SYSTEMS AND METHODS FOR COMPUTING DOT PRODUCTS OF NIBBLES IN TWO TILE OPERANDS

Organization Name

Intel Corporation

Inventor(s)

Raanan Sade of Portland OR (US)

Simon Rubanovich of Haifa (IL)

Amit Gradstein of Binyamina (IL)

Zeev Sperber of Zichron Yackov (IL)

Alexander Heinecke of San Jose CA (US)

Robert Valentine of Kiryat Tivon (IL)

Mark J. Charney of Lexington MA (US)

Bret Toll of Hillsboro OR (US)

Jesus Corbal of King City OR (US)

Elmoustapha Ould-ahmed-vall of Gilbert AZ (US)

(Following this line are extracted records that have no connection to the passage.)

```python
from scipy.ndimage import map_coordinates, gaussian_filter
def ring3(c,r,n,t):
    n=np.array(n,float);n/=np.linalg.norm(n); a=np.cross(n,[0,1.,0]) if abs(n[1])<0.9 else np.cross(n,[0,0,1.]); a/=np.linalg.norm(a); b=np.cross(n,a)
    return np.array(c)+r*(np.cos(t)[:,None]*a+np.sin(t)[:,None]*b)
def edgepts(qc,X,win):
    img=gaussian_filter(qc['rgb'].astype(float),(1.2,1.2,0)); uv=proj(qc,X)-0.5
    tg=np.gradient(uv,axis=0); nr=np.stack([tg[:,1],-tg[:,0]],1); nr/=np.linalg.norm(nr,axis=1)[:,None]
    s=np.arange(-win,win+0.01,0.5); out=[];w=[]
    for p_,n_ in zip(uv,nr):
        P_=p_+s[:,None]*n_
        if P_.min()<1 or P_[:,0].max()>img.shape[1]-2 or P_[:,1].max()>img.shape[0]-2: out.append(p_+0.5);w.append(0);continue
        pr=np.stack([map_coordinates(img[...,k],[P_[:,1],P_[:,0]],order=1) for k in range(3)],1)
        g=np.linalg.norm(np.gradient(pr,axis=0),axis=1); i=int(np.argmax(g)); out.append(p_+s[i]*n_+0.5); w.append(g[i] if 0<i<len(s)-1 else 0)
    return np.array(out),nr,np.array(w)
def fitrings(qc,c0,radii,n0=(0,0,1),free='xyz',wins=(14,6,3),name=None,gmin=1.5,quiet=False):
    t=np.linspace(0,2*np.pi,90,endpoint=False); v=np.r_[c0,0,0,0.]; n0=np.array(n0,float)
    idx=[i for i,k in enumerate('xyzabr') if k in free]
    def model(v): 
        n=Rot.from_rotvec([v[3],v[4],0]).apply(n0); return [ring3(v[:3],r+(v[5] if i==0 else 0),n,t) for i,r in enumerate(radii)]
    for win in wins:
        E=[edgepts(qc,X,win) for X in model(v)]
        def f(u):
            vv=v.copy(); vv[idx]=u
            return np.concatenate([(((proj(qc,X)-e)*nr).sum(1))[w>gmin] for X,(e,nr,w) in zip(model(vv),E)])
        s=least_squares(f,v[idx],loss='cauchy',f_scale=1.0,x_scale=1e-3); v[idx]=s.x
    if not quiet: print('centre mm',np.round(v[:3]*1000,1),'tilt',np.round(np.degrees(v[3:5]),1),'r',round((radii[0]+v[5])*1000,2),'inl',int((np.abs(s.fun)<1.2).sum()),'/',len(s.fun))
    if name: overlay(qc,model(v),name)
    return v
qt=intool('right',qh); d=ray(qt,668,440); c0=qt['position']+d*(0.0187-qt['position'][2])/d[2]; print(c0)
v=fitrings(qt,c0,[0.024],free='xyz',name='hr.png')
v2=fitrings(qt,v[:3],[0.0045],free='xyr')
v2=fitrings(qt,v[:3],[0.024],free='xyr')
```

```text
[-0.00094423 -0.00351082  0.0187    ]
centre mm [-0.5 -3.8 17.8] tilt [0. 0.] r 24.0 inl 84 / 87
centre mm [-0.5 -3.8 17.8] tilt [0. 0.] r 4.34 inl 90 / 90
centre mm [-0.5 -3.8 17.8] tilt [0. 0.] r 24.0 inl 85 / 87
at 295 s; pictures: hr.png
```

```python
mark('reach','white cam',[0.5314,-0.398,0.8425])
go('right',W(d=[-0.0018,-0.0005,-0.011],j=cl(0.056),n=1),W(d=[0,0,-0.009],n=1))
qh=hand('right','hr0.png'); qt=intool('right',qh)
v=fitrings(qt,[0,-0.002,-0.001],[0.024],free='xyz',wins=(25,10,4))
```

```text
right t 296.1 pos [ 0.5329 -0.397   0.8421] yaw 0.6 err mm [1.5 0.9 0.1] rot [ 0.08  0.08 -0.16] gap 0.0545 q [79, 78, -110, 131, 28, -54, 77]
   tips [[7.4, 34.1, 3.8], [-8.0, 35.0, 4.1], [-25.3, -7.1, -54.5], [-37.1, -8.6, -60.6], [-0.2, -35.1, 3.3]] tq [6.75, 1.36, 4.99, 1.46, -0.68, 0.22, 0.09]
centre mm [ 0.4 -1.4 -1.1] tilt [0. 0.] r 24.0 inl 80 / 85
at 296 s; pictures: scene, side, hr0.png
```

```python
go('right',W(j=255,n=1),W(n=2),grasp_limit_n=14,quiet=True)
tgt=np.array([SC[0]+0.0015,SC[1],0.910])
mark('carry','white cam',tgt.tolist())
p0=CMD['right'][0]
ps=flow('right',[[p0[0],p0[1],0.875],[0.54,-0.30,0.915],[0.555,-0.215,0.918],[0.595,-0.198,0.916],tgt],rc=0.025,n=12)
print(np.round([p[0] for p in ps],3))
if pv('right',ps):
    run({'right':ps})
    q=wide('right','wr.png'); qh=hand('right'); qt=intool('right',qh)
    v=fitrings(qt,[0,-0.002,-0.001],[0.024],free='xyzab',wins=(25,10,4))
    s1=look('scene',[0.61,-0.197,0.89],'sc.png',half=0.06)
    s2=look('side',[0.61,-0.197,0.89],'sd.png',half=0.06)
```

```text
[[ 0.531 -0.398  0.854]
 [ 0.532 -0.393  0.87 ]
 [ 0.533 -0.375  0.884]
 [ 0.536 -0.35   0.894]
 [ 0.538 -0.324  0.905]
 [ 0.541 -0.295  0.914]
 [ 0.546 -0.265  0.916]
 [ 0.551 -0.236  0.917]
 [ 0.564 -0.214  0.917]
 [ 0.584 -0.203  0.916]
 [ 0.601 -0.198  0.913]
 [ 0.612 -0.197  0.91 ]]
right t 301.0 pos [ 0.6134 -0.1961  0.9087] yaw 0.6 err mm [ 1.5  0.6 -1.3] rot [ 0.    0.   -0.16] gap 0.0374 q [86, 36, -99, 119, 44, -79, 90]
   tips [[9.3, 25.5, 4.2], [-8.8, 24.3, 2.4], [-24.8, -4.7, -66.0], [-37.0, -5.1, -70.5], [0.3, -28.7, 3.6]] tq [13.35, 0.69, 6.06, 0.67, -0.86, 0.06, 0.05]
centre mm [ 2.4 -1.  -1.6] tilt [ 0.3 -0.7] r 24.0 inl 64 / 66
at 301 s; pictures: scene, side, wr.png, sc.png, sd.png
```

SYSTEMS AND METHODS FOR COMPUTING DOT PRODUCTS OF NIBBLES IN TWO TILE OPERANDS - A simplified explanation of the abstract

This abstract first appeared for US patent application 18449651 titled 'SYSTEMS AND METHODS FOR COMPUTING DOT PRODUCTS OF NIBBLES IN TWO TILE OPERANDS

Simplified Explanation

The patent application relates to computing dot products of nibbles in tile operands.

• The processor includes decode circuitry to decode a tile dot product instruction.
• The instruction has fields for an opcode, destination identifier, first source identifier, and second source identifier.
• The matrices involved in the computation contain doubleword elements.
• The execution circuitry performs a flow K times for each element (M,N) of the identified destination matrix.
• It generates eight products by multiplying each nibble of a doubleword element (M,K) of the first source matrix by a corresponding nibble of a doubleword element (K,N) of the second source matrix.
• The execution circuitry also accumulates and saturates the eight products with previous contents of the doubleword element (M,N).

Original Abstract Submitted

Disclosed embodiments relate to computing dot products of nibbles in tile operands. In one example, a processor includes decode circuitry to decode a tile dot product instruction having fields for an opcode, a destination identifier to identify a M by N destination matrix, a first source identifier to identify a M by K first source matrix, and a second source identifier to identify a K by N second source matrix, each of the matrices containing doubleword elements, and execution circuitry to execute the decoded instruction to perform a flow K times for each element (M,N) of the identified destination matrix to generate eight products by multiplying each nibble of a doubleword element (M,K) of the identified first source matrix by a corresponding nibble of a doubleword element (K,N) of the identified second source matrix, and to accumulate and saturate the eight products with previous contents of the doubleword element (M,N).